= George Waterston Memorial Centre and Museum =

The George Waterston Memorial Centre and Museum is a local museum in Fair Isle, Scotland.

George Waterston OBE (1911–1980), the former Scottish Director of the Royal Society for the Protection of Birds, was a much-loved figure who had a massive and positive influence on Fair Isle. He bought the island after World War II and co-founded the Bird Observatory in 1948, giving the isle's economy a much-needed boost. In 1955, the National Trust for Scotland succeeded him as landlord and helped islanders to stem emigration and revitalise the community.

Waterston's memorial is a museum in the former Fair Isle School containing displays of Fair Isle's history from prehistoric times to the present.

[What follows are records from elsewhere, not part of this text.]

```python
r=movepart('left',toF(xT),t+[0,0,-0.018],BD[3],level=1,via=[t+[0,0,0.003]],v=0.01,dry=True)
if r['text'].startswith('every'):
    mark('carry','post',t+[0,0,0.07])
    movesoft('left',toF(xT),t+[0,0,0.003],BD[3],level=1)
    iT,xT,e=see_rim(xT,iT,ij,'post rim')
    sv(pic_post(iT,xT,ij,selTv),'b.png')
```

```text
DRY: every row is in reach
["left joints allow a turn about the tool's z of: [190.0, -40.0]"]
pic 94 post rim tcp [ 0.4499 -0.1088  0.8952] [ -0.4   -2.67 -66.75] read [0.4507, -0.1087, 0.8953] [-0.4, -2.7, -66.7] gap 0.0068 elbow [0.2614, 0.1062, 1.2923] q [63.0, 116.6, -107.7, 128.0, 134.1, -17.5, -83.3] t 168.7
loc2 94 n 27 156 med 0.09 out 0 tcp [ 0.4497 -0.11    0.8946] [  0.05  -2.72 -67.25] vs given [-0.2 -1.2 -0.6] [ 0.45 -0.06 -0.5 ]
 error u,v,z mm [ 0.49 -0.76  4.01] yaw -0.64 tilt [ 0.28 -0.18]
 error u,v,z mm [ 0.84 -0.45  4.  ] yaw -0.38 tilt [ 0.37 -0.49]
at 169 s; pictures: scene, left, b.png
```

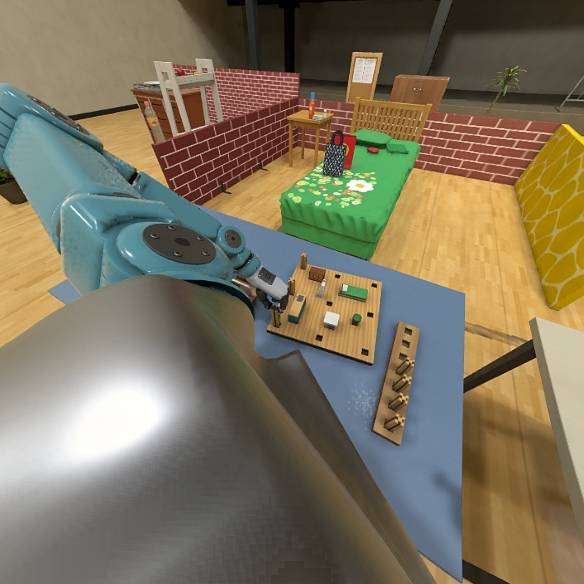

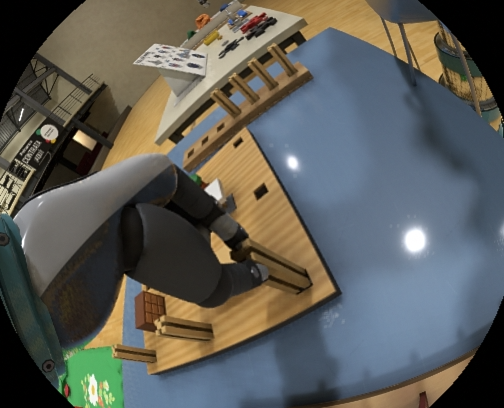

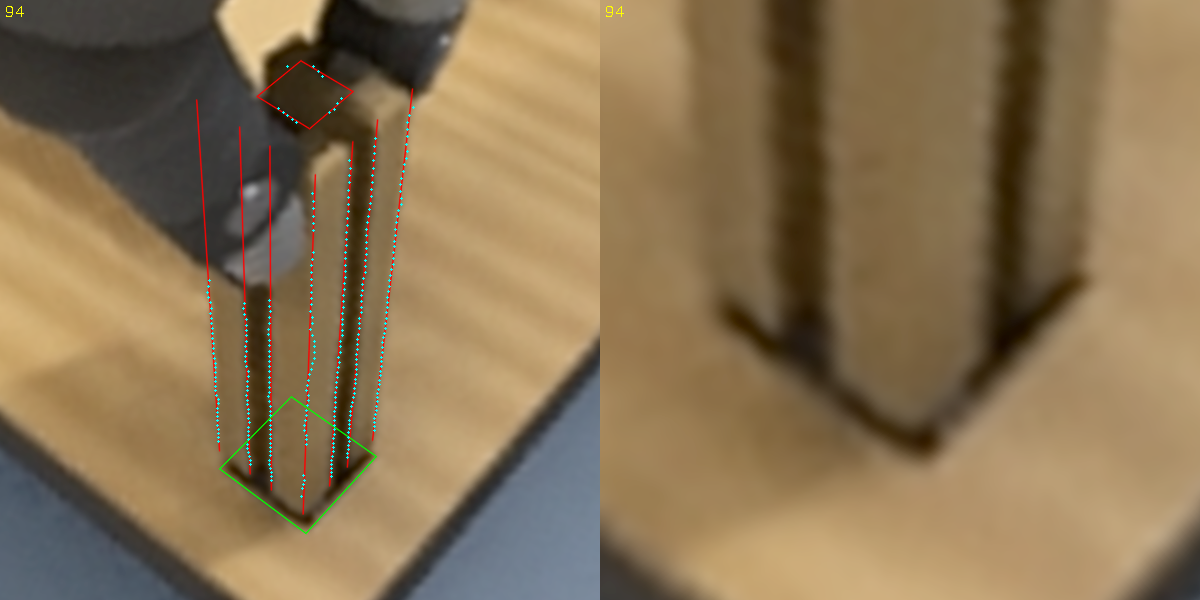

The collection consists of archaeology, natural sciences, decorative and applied art, fine art, costume, textiles, coins and medals. Next to that it has presentations on social history, music, personalities, world cultures, weapons and war, and land transport and maritime. The museum also maintains an archive.

==Other sites==
The Scottish Ornithologists' Club decided to name their new headquarters after George Waterston. The building is in Aberlady, East Lothian, on the edge of Aberlady Bay and Kilspindie Golf Club.

Waterston House has one of the largest libraries on ornithology topics in the UK.